On arrête là. C’est accablant.

D’autant que, pour une affaire connue, combien y en a-t-il qui ne sont jamais révélées ? En criminologie, on parle toujours du « chiffre noir » de la délinquance. S’agissant de la délinquance policière, c’est d’un « chiffre très noir » qu’il s’agit. Plus que dans tous les autres cas, les victimes de méfaits policiers n’osent pas se plaindre ou craignent carrément de le faire. Il est vrai que se présenter dans un commissariat pour dire qu’on a été volé, battu, violé par un policier…

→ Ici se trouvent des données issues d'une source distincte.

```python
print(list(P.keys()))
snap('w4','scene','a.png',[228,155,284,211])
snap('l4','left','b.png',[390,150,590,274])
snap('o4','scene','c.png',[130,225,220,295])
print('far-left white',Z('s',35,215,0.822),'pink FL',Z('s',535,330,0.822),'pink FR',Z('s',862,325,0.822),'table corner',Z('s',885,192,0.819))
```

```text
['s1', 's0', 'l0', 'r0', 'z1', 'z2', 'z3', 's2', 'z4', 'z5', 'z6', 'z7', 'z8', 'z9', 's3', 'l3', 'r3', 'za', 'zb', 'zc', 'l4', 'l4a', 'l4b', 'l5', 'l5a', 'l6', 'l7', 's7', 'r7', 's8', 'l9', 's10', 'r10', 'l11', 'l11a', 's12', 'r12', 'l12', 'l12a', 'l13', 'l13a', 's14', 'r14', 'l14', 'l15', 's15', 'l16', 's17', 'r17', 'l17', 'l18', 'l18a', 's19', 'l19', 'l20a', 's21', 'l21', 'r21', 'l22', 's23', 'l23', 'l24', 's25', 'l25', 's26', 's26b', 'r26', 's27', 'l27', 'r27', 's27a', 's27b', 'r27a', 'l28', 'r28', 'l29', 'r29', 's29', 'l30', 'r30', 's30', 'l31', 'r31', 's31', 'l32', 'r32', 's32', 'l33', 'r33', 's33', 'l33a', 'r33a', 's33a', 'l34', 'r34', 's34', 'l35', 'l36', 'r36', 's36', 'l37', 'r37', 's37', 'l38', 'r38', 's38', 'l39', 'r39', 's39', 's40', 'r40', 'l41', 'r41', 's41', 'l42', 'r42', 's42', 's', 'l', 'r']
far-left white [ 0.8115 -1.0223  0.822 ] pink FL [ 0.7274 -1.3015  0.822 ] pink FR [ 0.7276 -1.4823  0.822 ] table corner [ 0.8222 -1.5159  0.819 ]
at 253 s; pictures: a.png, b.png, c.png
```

Sachant tout cela, on comprend mieux pourquoi la police, si passionnée de vidéoflicage quand il s’agit de mettre en fiche toute la population, est carrément hystérique devant la moindre caméra libre quand cela concerne ses membres !

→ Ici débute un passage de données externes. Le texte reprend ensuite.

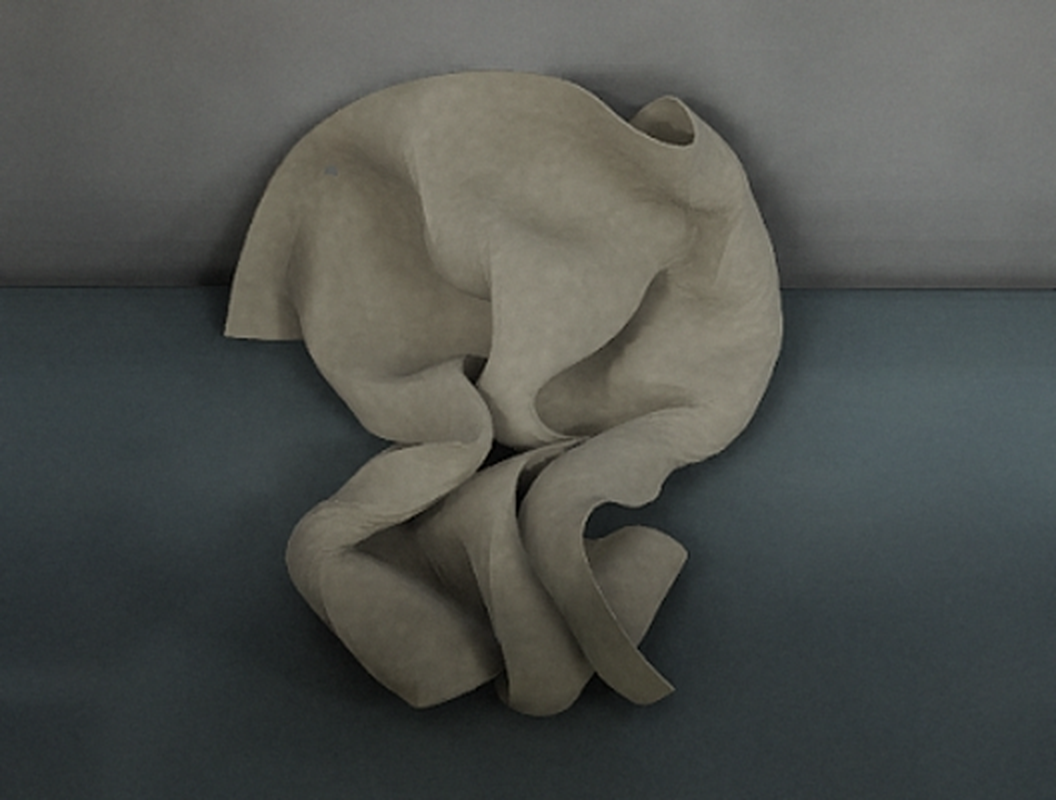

La police, nous savons in fine à quoi elle sert : à protéger le système, à faire que l’exploitation perdure, que les nantis puissent bronzer tranquilles. Servante des riches, ces derniers ont toujours permis quelques incartades individuelles, d’autant qu’ils pouvaient en tirer eux-mêmes des bénéfices secondaires (en y trouvant des « fournisseurs » pour leurs « besoins » : prostitution, drogue, jeux…).

L’accumulation récente de petites et grandes affaires montre qu’un pas de plus a été franchi. Reste à comprendre pourquoi. Dans un contexte qui peut devenir explosif à tout moment, le pouvoir veut une garde prétorienne. Il est prêt à tout pour s’attacher ses services. Alors il ferme les yeux sur cette délinquance là (alors qu’il exploite à mort la « violence des jeunes » qui finalement fait bien moins de dégâts...) comme il ferme les yeux sur les pratiques quotidiennes, pour ne pas dire qu’il les provoque par ses déclaration réitérées.

C’est là qu’est le nœud du problème. Il suffit de voir certains « contrôles d’identité » dans les quartiers pour comprendre ce dont on parle ici. Un « contrôle d’identité », c’est quand rien ne s’est passé, sinon, c’est une interpellation, directement. Un contrôle, c’est juste pour le principe, pour montrer qu’on est le plus fort. Mais, comme il faut quand même faire du chiffre, il faut trouver quelque chose. Même quand il n’y a rien. S’il n’y a rien, on peut provoquer le « quelque chose ». On peut. Il suffit d’être méprisant, dans l’attitude, dans le geste, dans la voix, dans les propos. Si ça ne suffit pas, un geste brutal. Ou alors, on commence une fouille à corps, sous prétexte de rechercher « de la drogue », avec une palpation bien appuyée sur les fesses ou sur les c…, au besoin avec un petit mot gentil : « T’aimes ça, hein, mon salop ! ». Avec un « peu de chance », le contrôlé, surtout s’il est jeune, surtout si c’est la quatrième fois de la semaine qu’il y passe avec la même patrouille, va avoir un mouvement de révolte, un mot. Et là, clac  ! le délit est constitué  : outrage à agent de la force publique pour le moins, et, s’il y a eu le moindre geste, coups et blessures, assortis de l’inévitable ITT (Incapacité temporaire de travail). Il faut les voir, à 6 ou 7, flashball à la main, menottes à la ceinture, pistolets, matraques pendant de tous côtés, encercler un gamin de 15 ans ou un adulte « de couleur » (sans-papiers potentiel !). Le tout bien sûr, en public, pour accentuer la vexation.

Il faut faire les liens. Des atteintes à la dignité imposées à une partie de la population dans la pratique policière quotidienne, jusqu’au trafic de drogue et de prostitués supervisés par des flics de haut vol en passant par les petits vols, les faux en écritures publiques et les violences du policier lambda ; tout ce tient.

C’est qu’aujourd’hui en effet, au quotidien, beaucoup de flics se croient tout permis. Et, quand dans une institution on se croit tout permis, il y a toujours des gens qui finissent par tout se permettre.